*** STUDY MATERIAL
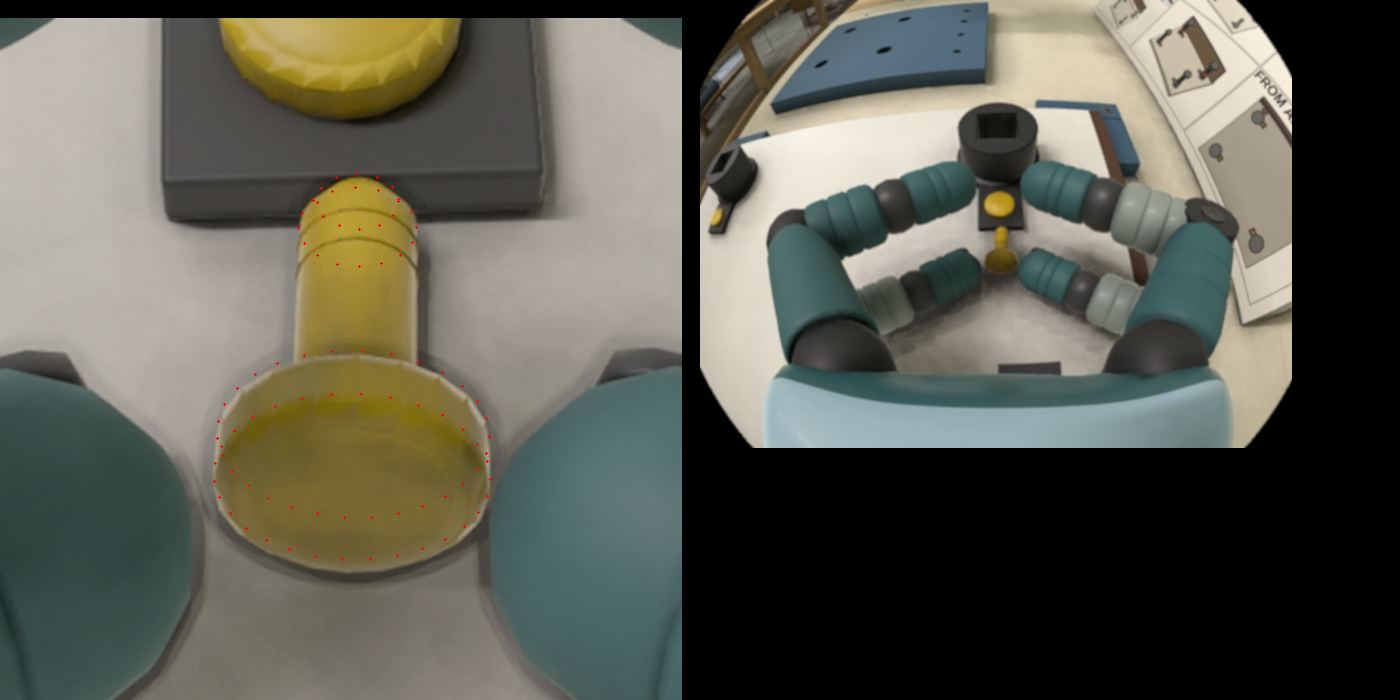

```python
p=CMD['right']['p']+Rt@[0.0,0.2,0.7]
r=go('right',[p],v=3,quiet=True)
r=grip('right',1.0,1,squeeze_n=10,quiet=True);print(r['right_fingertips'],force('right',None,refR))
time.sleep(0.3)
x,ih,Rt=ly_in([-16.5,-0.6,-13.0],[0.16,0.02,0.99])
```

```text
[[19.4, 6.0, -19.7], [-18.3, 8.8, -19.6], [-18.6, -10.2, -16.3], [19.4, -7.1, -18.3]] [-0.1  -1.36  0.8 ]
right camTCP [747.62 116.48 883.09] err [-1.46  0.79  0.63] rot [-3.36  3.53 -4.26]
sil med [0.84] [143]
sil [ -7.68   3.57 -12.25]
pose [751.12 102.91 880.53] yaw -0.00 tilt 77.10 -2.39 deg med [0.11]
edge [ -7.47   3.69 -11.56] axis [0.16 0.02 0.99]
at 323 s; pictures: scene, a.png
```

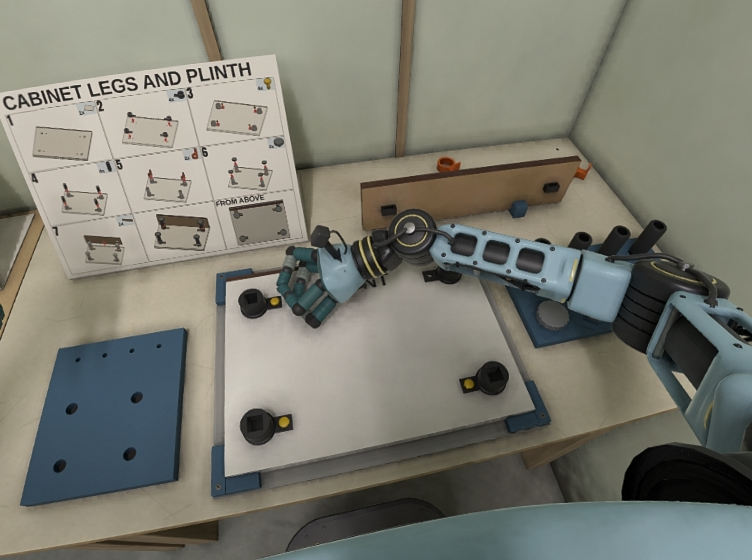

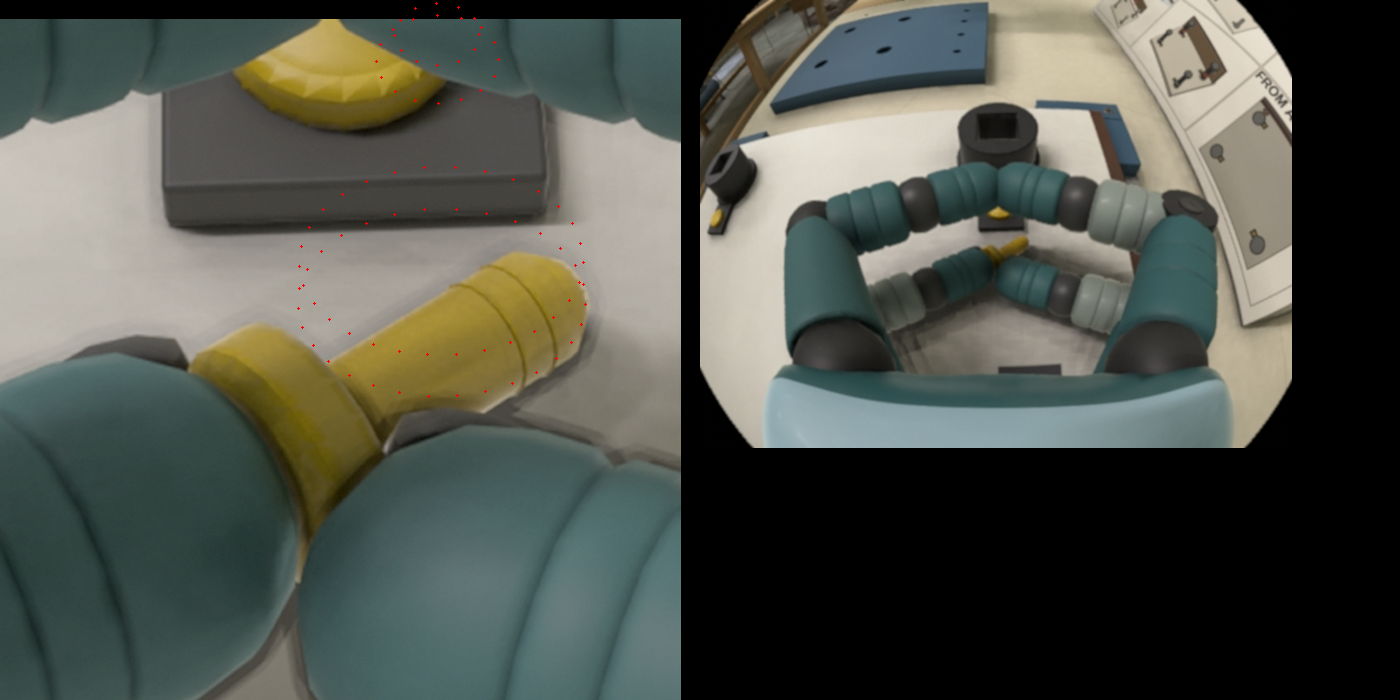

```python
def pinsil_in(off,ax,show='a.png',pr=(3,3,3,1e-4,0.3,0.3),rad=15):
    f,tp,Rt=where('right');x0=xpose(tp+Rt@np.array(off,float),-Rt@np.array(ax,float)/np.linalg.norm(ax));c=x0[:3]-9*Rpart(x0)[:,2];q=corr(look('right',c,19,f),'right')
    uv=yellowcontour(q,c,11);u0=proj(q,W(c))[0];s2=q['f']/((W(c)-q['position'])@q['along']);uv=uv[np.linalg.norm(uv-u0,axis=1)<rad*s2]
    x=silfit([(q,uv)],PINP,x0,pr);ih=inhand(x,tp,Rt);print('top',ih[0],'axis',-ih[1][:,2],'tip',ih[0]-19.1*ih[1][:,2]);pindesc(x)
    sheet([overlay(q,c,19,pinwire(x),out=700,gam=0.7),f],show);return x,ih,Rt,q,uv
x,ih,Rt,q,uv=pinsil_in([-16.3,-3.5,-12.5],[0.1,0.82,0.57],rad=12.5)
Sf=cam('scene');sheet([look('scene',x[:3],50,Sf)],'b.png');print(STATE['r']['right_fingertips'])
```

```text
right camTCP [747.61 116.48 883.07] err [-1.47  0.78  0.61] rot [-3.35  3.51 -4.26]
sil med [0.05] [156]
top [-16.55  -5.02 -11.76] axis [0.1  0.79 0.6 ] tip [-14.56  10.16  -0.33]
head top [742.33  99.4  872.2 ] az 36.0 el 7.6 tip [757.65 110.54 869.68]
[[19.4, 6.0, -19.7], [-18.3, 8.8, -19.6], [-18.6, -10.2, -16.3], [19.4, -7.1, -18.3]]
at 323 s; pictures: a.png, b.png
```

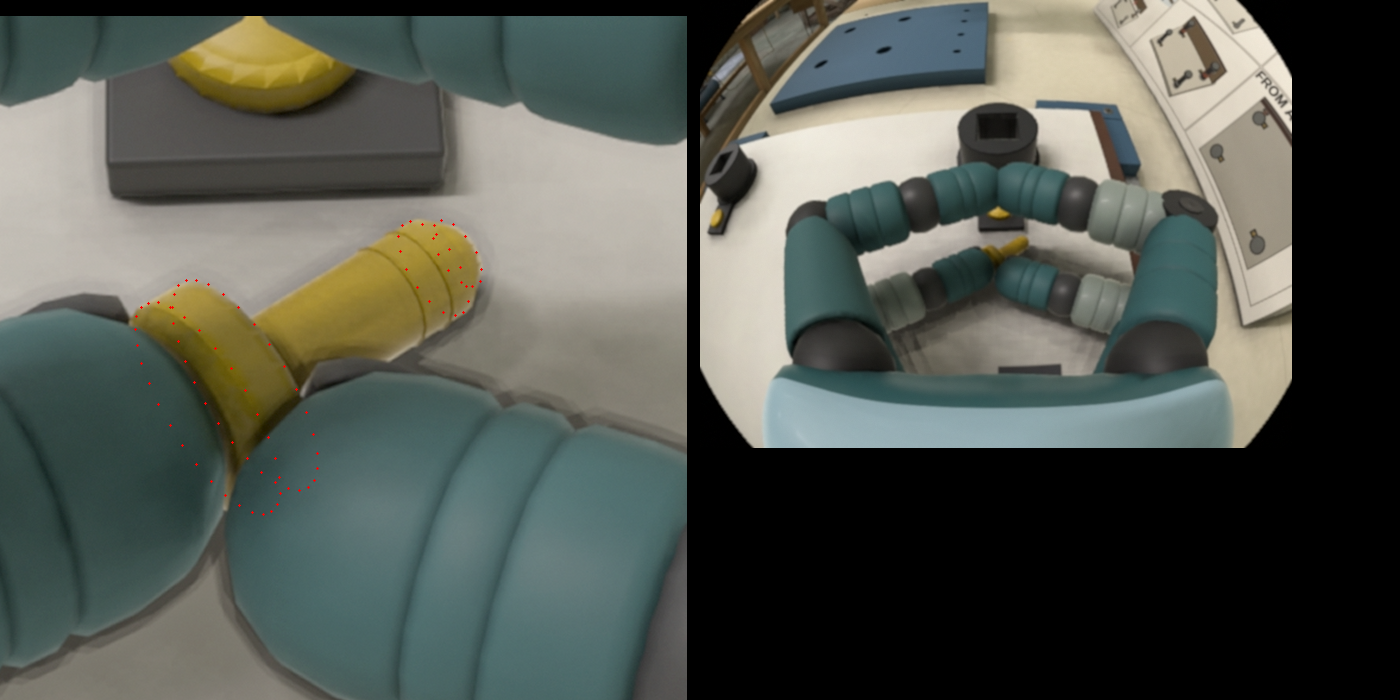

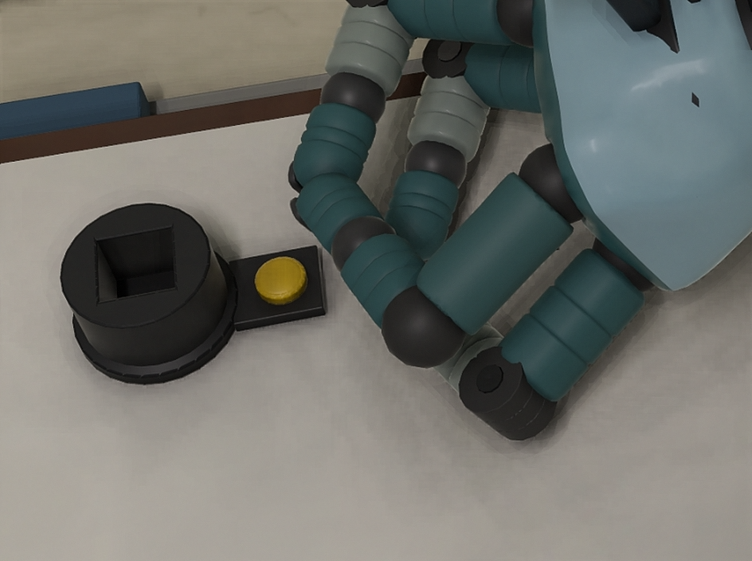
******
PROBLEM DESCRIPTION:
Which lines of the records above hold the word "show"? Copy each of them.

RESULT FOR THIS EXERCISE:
def pinsil_in(off,ax,show='a.png',pr=(3,3,3,1e-4,0.3,0.3),rad=15):
    sheet([overlay(q,c,19,pinwire(x),out=700,gam=0.7),f],show);return x,ih,Rt,q,uv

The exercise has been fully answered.